GUERRA FRÍA

Una de las cosas que hacen que los relatos de Harry Purvis sean tan convincentes es la exactitud de los detalles. Consideremos, por ejemplo, el siguiente caso. He comprobado los lugares y las circunstancias —tuve que hacerlo para escribir estos cuentos— y todo parece encajar. ¿Cómo se explica? A no ser que…; pero juzguen Vds. mismos.

—Muchas veces he encontrado en los periódicos —empezó a decir Harry— retazos de información muy prometedores, cuyas consecuencias se descubren, a veces, varios años más tarde. Veamos un ejemplo muy adecuado. En la primavera de 1954 —verifiqué la fecha; era el 19 de abril— apareció la noticia de que se había encontrado un iceberg a la altura de la costa de Florida.

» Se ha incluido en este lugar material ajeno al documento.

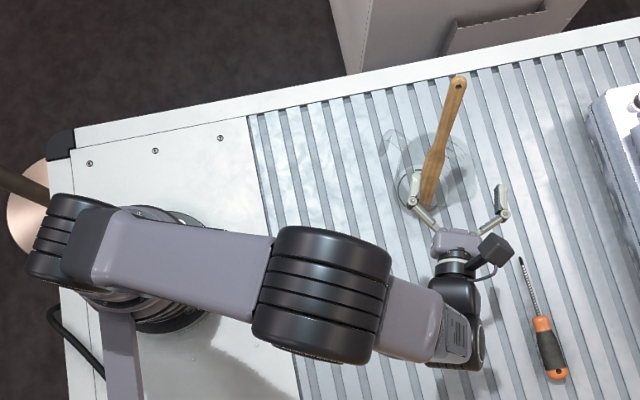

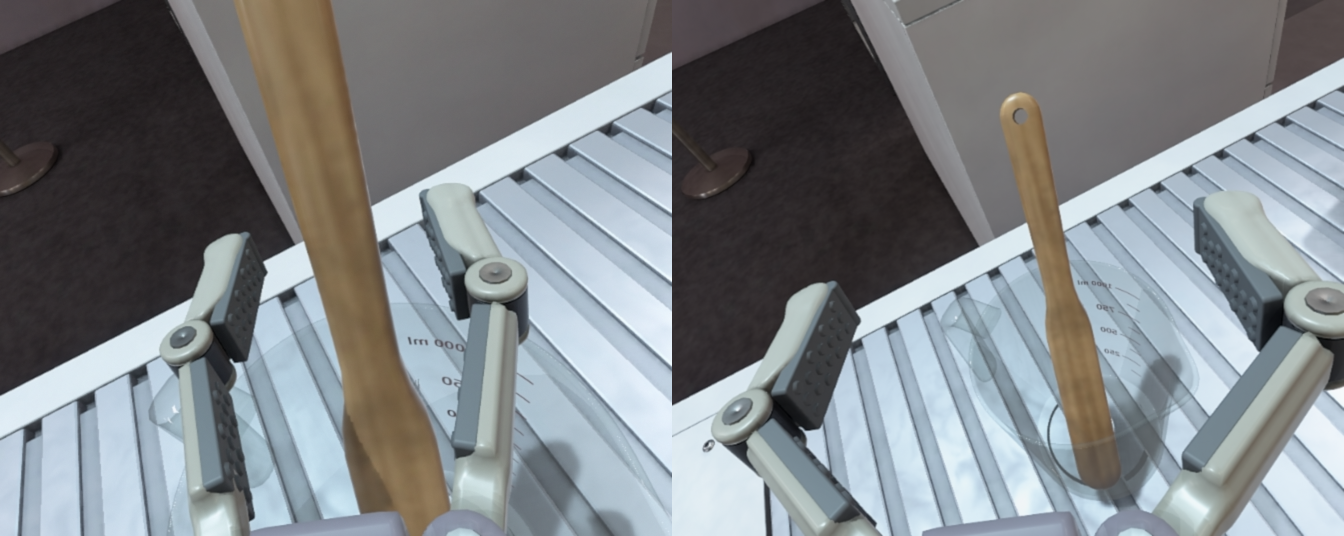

Recuerdo que al leerlo me pareció muy extraño. Como todos sabéis, la Corriente del Golfo tiene su origen en el estrecho de Florida; no me cabía en la cabeza cómo un iceberg podía haber llegado tan al sur sin derretirse. Pero lo olvidé casi por completo inmediatamente, pensando que se trataba de una de esas invenciones que los periódicos son tan aficionados a publicar cuando no encuentran noticias reales.

Hace poco más de una semana, me encontré a un amigo que había sido comandante de la Marina de los Estados Unidos, y me contó toda la historia. Es tan sorprendente que debería conocerse mejor, aunque estoy seguro de que muchos de vosotros no me creeréis.

Los que estéis al tanto de los asuntos internos americanos sabréis que la pretensión de Florida de ser el «Estado del Sol» se la disputan algunos de los otros cuarenta y siete miembros de la Unión.

No puede decirse que Nueva York o Maine o Connecticut sean rivales muy serios, pero el estado de California considera la pretensión de Florida casi como una ofensa personal, y hace cuanto puede para rebatirla. Los habitantes de Florida devuelven el golpe sacando a relucir las famosas nieblas de Los Ángeles, a lo que los californianos responden, con cierta sorna: «¿No va siendo hora de que tengáis otro huracán?», y de nuevo los floridanos contestan: «Podéis contar con nosotros para ayudaros en el próximo terremoto». Y así hasta el infinito.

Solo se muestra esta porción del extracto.